Updated: Oct 17
Meditation has always been my way of staying sane. It started in college in a class called "Dance as a Healing Art." I had to take that or Acting, and I am terrified of acting. The class was early in the morning twice a week in the dance studio in the basement of the building. We started each class with a 10 minutes meditation. I remember the first two weeks being excruciating. It was cold, I was sleepy and sitting still felt impossible. But after about two weeks it started getting better, and easier, and I began looking forward to it. Just 10 minutes at a time, twice a week and my mind was shifting. I thought clearer, I slept better, I didn't wake up in the middle of the night turning things over in my mind a hundred times, and during the day that obsessing pattern was absent as well. That semester I was taking 21 credits, I was in three shows and taking all of my upper level writing classes. I got a 4.0 for the first time in my life. The shift was so dramatic and obvious I became a strong believer in the power of meditation, and I still am.
Flash forward to today. My mind has been struggling again, yet I can't pinpoint with exactly what. Usually I go running back to meditation when I'm overwhelmed, anxious or desperate, but that's not what's going on today.
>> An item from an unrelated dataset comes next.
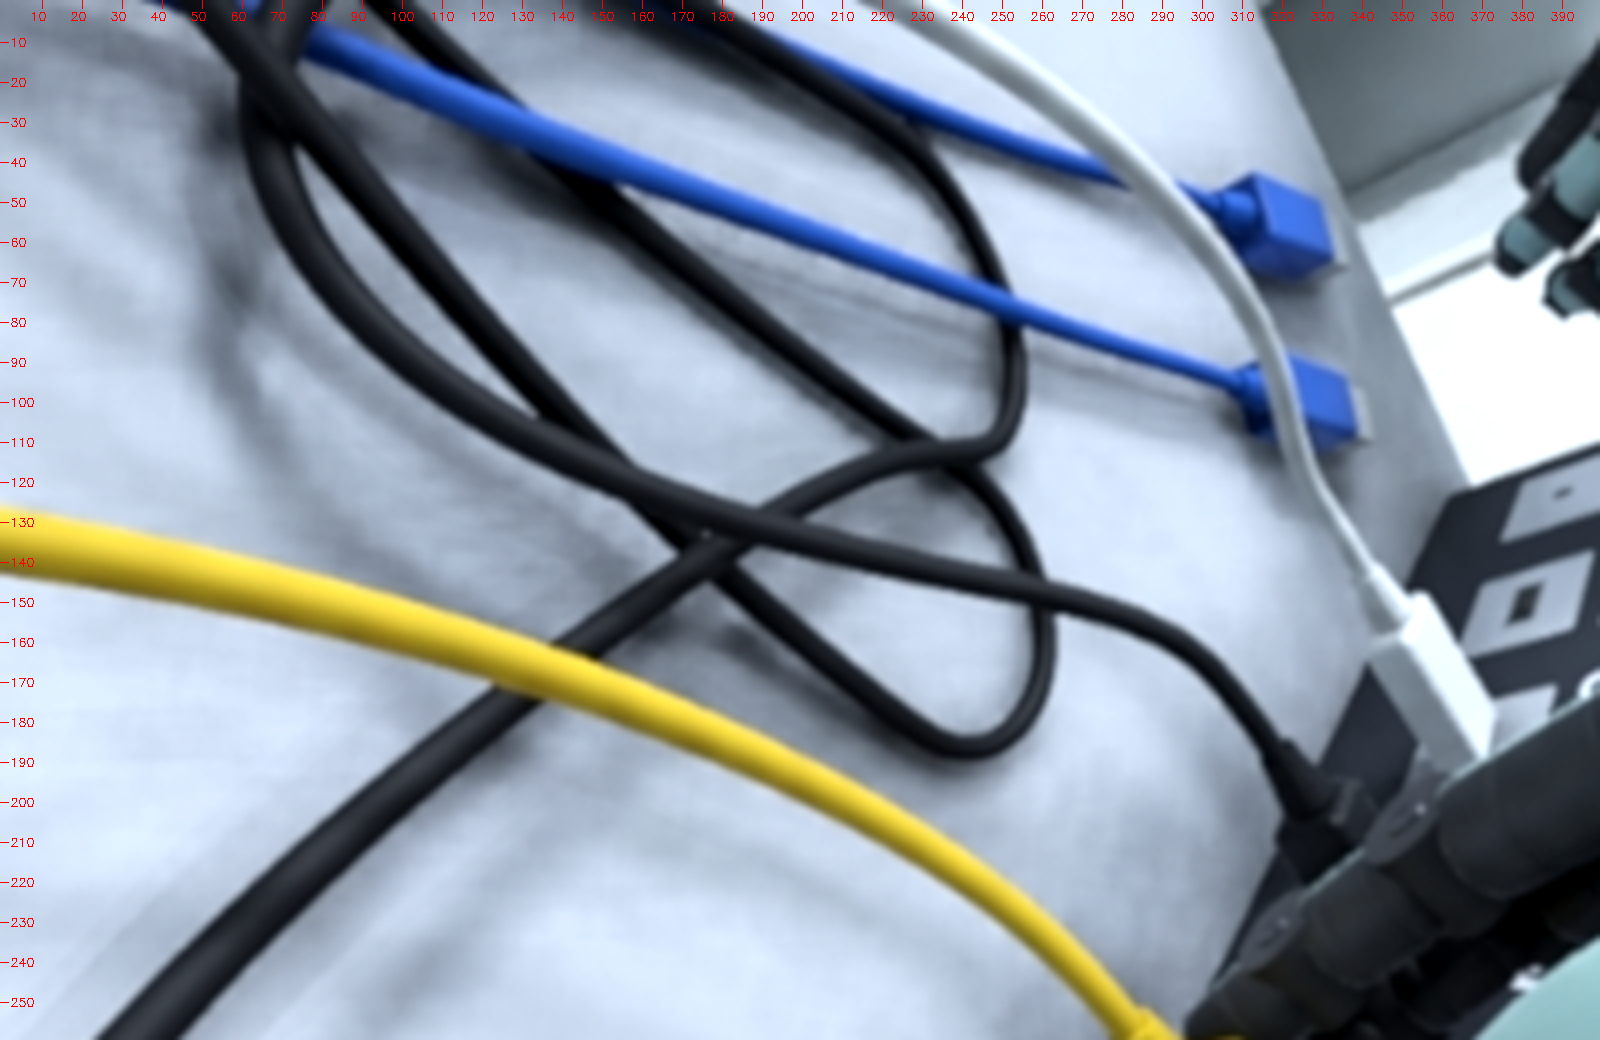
As I browse through the various classes to take on YogaGlo.com the one's titled Fierce Strength to Face Challenges or Morning Meditation for a Tough Day aren't jumping out at me. In my relatively low-stress mental state I'm just looking for something to focus my mind on. Then I see Body Image Meditation and decide it's never a bad day to work on body image, especially as a dancer.
The meditation is a little unexpected. The instructor starts introducing body image not just about body shape or size, but about self-concept. As a whole, what does it mean to be you? She begins by asking me to visualize my optimal body scenario, whether it relates to size, shape, health or vitality. Then I'm supposed to walk through my day paying specific attention to how I feel going about my life in this optimal body scenario. While I do have some frustrations with my shape, that's not what jumps out at me today. As I go through my day in my optimal body, my visual is of my dancing and there are a few key elements. My splits in aerial look amazing and effortless. My leg extends up to my ear in contemporary class. I feel strong and capable, balanced and centered as I dance. And the primary thing that enables this is a freedom and lack of restriction and pain in my hips. This feeling is great! I feel the people around me in dance class notice me and they can clearly see how much training I've had. I feel accomplished. I feel like I can finally, legitimately, call myself a dancer because I am one of those people who when you see them move, it takes your breath away and you know they were born to be a dancer.
Then the meditation turns, and I am asked to now tune into my body as it is now, and to again go through my day. I go through a similar scenario of being in dance class. This time, I feel stiff and when I try to kick my leg up to my ear like before, it feels like it gets caught. Caught on other muscles that attach to my bones. They tug on each other haphazardly, sometimes they pull the bones out of place and I know I'll need to return to physical therapy soon to get it sorted out. Embedded in my left hip flexor, deep within the tissue, is a "bone island" that formed after surgery. It makes my leg fee heavy when I try to lift it, it prevents hip flexion when doing a grande plie in second, and at a dozen different points during class it sends my brain the signal "that doesn't feel right". Going through my day as me, the real me, as I am today, I feel self-conscious, apologetic and frustrated. As I dance across the floor in this scenario, I feel like a fraud, and like the people in the dance class are now wondering how I take myself seriously as a dancer when I'm clearly not that good. I feel disappointed.
My mind wanders away from the meditation with this powerful revelation that the gap between my ideal and my real will never be resolved. My body image conflict is centered around a functionality that my body wasn't built for. I begin to realize that I will remain tangled in this conflict until I change my perspective, until I set realistic expectations. But I don't have the answer right away, I need to let it sink in. I need to somehow erase this expectation I've been focused on my entire dancer life and create a new one, one that's realistic yet feels more similar to the ideal scenario.
And so beings the process of peeling back the layers.